How Farm Runoff Poisons Our Drinking Water
Imagine not being able to turn on your tap for a drink of water, or being able to shower or boil water for pasta. We’re all familiar with the crisis that has afflicted Flint, Michigan, because of lead poisoning. But nearby Toledo, Ohio, faces the same threat each summer thanks to toxic algae in Lake Erie that thrive on the nutrients in farm runoff. In 2014, the algae was so bad that it shut down the drinking water supply for nearly half a million people. Similar algal blooms afflict communities across the country.
Excess nutrients from farm runoff can feed the explosive growth of algae. Cloudy, soupy, green water makes swimming and other recreation unpleasant to say the least. It can also be fatal. Some forms of algae produce a toxin that poisons the water, irritating the skin and eyes, and causing problems with the intestinal and nervous systems if ingested or through prolonged exposure. Sufficient exposure can kill people as well as their pets and wildlife.
The unfortunate poster child for this phenomenon is western Lake Erie and the city of Toledo. Yet agriculture contributes to algal growth from coast to coast.
The Gulf of Mexico exemplifies what comes after an algal bloom. As all of that algae dies, its decomposition eats up all of the oxygen in the water, starving other aquatic life of air. This great Gulf “Dead Zone,” stemming from the nutrients washing down the massive Mississippi River watershed, has been a major and growing problem.
This year, the Dead Zone hit record size, encompassing an area the size of New Jersey in which fish and other creatures either had to migrate or perish.
There are tools available for farmers to reduce their impacts on water quality, such as applying nutrients more carefully and in more precise ways, installing wetlands and stream buffers, and using cover crops to take up excess nutrients and hold soil in place during the winter. However, adoption of these practices has so far been insufficient to protect water quality. At the same time, the ethanol mandate has created so much increased demand for corn that water quality problems have grown ever more serious.
In recent years, the nation has made a strong commitment to restore and protect America’s iconic waters and is investing billions of dollars to restore the Great Lakes, Gulf Coast, Chesapeake Bay, and other great waters. The National Wildlife Federation supports common-sense reforms to fix the ethanol mandate so that our federal policies are helping—not undermining—efforts to restore these waters.
This Isn’t Your Grandfather’s Corn Farm
The vast majority of corn in this country is not grown on small farms of the American Gothic model. Commercial farming today is a major industrial enterprise with technology, equipment, and efficiency to maximize the number of crops that can be harvested from every available acre. The corn ethanol mandate only heightened this trend by encouraging farmers not only to bring millions of new acres into production, but also to double down the intensity of farming on their land in ways that can increase pollution to water supplies.

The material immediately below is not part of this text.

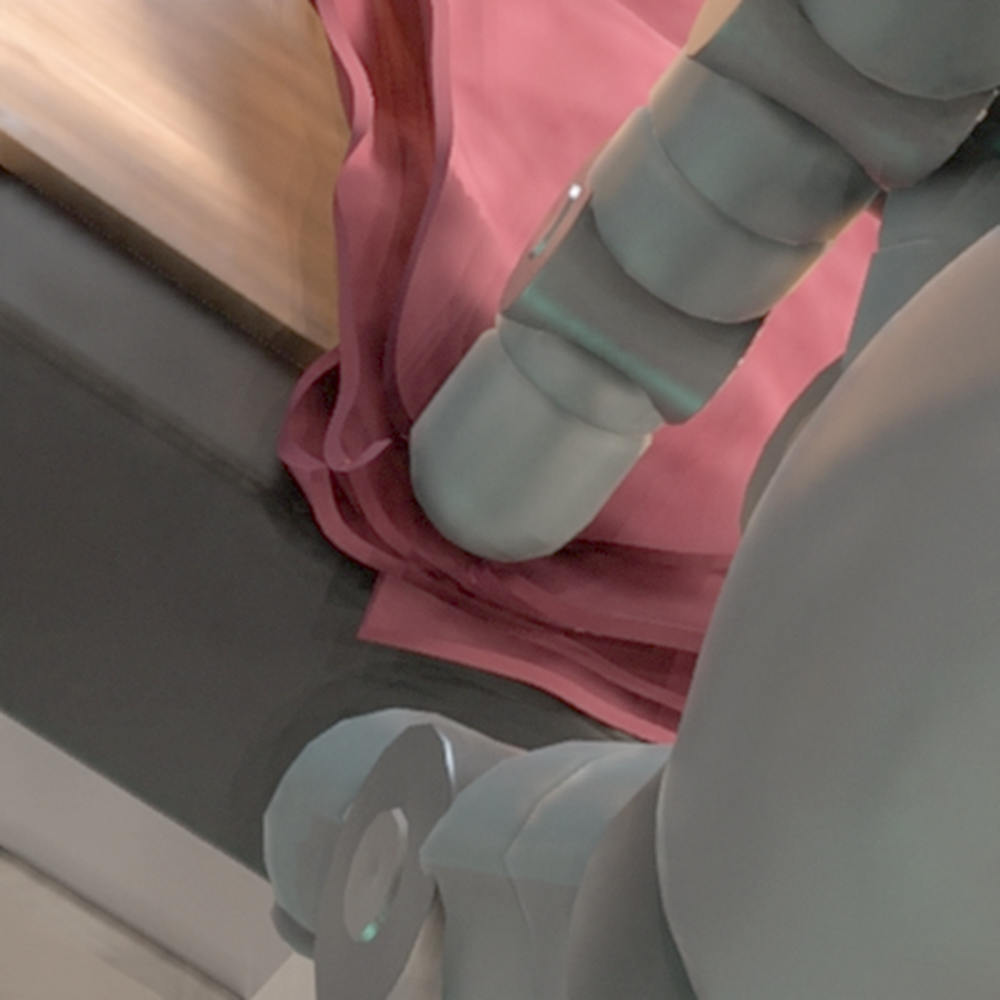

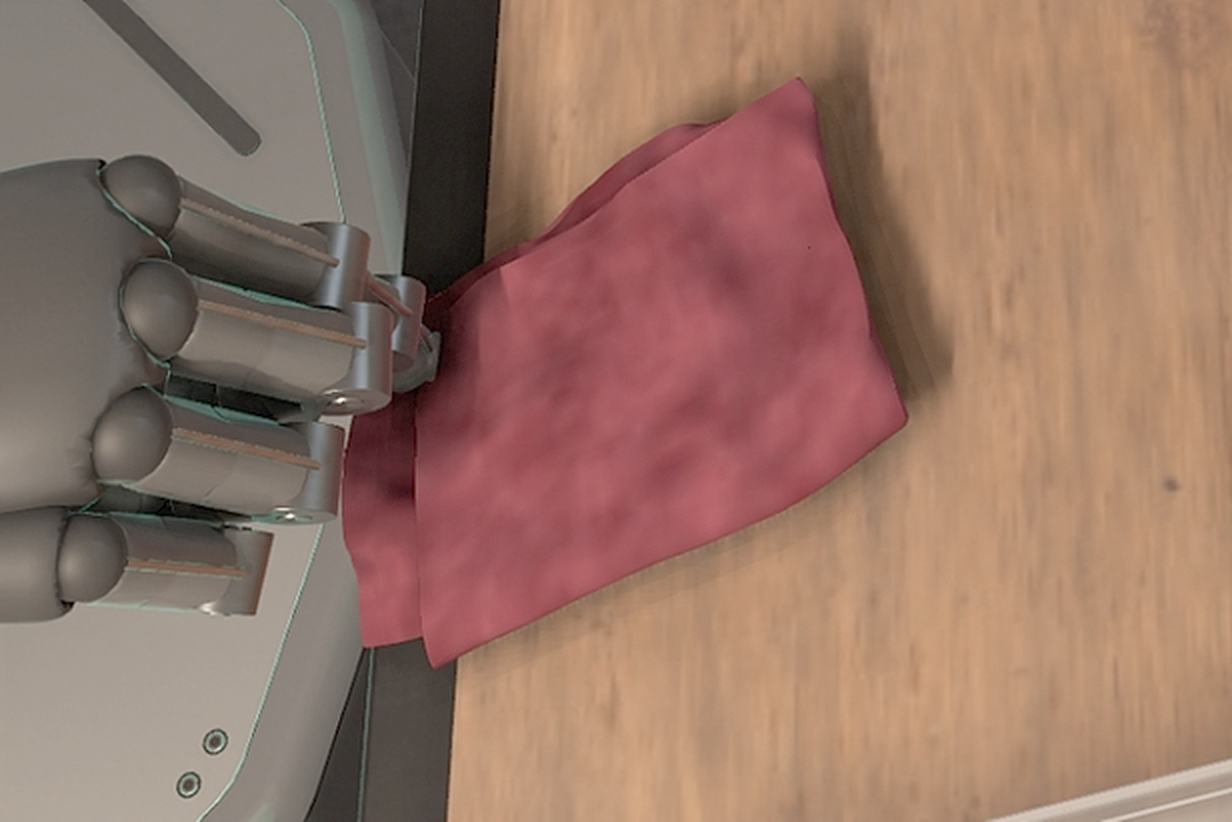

Among the major commercial crops, corn in particular requires lots of nutrients in the form of nitrogen and phosphorous fertilizers. These are applied in chemical form, or spread over fields as livestock manure. Rain and snowmelt carries these nutrients—and often precious topsoil—off the farm field and into streams, rivers, and ultimately our lakes and oceans. This type of water pollution from farm runoff is a major contributor to water bodies all around the country, but particularly in major agricultural watersheds.